Il faut reconnaître que mes copains de foot n'en avaient pas grand-chose à faire, de la lecture. Plus tard, j'ai rencontré d'autres et de bien meilleures, de vraies premières de la classe, qui parlaient littérature à la maison, qui pouvaient, remplies de leur plaisir et de leurs mots, faire part sans complexes de leurs jouissance de lectrices ; j'étais déjà, depuis longtemps enfermée dans ma bulle solitaire. A la fac, le plaisir de la lecture m'a peu à peu quittée, soit mes enthousiasmes n'étaient pas partagés, soit les échanges demeuraient indigents : c'est dur ; c'est chiant ; je ne comprends pas ; c'est trop bien. Je n'avais plus besoin de la lecture comme d'un refuge, je croyais vivre et peut-être ai-je vécu un peu, en douce.
Depuis quelques années, j'avais appris à parler de moi, des gens, des egos, ces quelques gammes, les plus pauvres, de la conversation. Je parlais de ce qui intéressait, sans donner le sentiment de la lassitude, anémiée pourtant de l'étroitesse qui m'écrasait, inapte aux jeux sociaux et m'y essayant avec une grâce bourrine, raide et empruntée. Ces dernières années, j'ai passé des heures avec des gens à parler de plein de choses, assis à une terrasse de café, et j'ai fini par comprendre que ce n'est pas ainsi que l'on apprend à connaître une personne, si l'on veut bien, on s'enrichit l'un l'autre, si l'on ne veut pas, il ne reste rien.
Pourtant, je ne suis pas dégoûtée de la conversation, mais je n'en attend plus grand chose de grand, le grand surgit parfois, rarement. Et le petit, eh bien, la peine qu'il me demande ne vaut pas toujours la chandelle.

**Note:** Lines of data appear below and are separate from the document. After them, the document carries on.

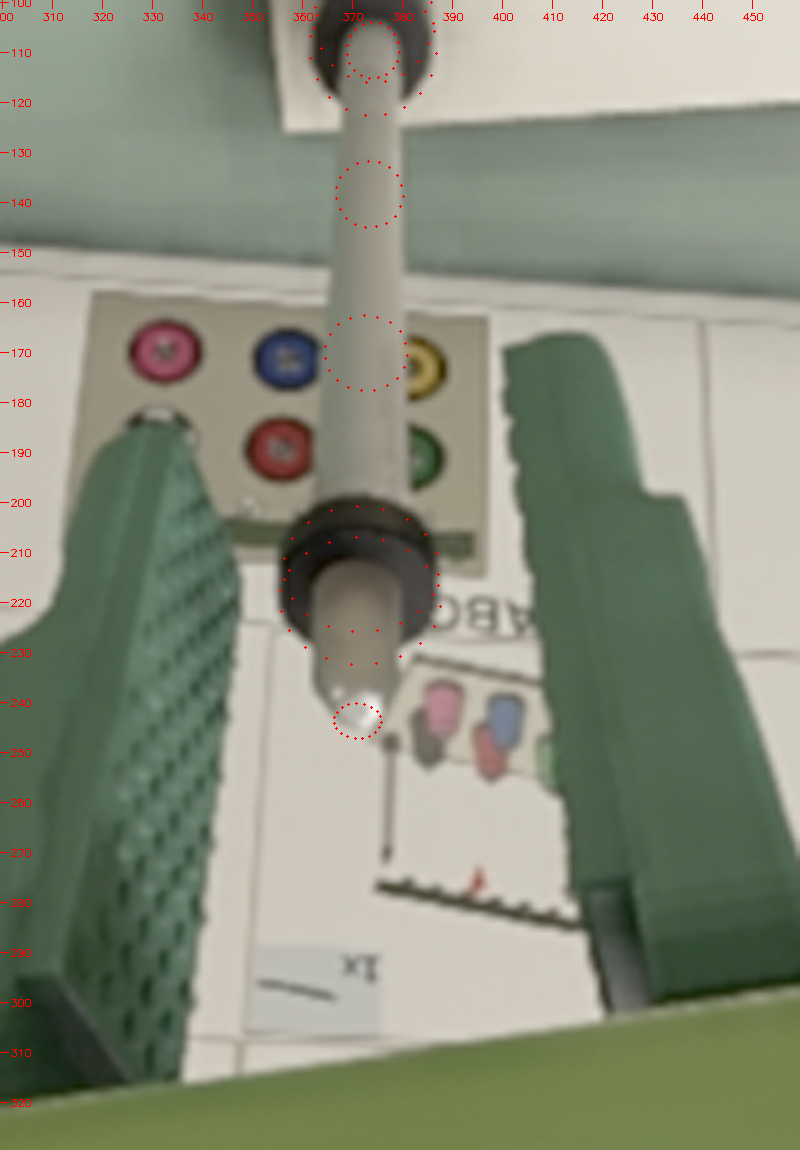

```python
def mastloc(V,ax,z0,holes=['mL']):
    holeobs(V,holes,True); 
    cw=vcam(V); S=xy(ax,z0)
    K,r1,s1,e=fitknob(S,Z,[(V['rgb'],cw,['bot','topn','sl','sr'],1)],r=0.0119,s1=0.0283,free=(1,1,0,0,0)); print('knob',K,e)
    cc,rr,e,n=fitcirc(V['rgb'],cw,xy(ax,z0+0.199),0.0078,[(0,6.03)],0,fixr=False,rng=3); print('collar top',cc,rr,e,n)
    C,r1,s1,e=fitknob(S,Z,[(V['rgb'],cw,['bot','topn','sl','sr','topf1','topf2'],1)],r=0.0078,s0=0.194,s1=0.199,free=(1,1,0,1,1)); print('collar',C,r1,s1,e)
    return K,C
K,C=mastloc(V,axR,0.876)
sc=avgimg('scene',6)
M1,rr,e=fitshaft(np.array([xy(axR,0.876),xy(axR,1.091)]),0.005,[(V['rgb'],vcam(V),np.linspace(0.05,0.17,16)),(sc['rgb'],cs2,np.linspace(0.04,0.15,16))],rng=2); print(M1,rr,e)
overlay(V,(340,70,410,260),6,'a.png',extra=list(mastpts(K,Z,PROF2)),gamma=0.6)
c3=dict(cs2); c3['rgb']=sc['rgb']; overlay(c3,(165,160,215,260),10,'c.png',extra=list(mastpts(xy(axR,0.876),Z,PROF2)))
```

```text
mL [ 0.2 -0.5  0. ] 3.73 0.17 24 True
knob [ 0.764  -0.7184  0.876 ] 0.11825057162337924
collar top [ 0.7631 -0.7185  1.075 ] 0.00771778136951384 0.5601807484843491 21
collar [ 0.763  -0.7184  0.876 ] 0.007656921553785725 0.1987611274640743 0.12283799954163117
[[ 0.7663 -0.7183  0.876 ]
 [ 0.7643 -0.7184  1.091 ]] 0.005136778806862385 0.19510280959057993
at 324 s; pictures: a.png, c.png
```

Mais voilà, je viens de finir un livre et j'aimerai un interlovuteur pour prendre du recul et mesurer sa masse, pour partager la joie, pour ouvrir des pistes. Je songe avec envie aux Saint-Exupéry, aux Sarraute, aux Badinter, ces couples non de légende mais bien réels, où la parole et l'écrit sont des exercices frères, l'avers et le revers d'une même médaille, deux mutuelles fécondations de l'esprit...
Oui, j'y songe avec beaucoup d'envie.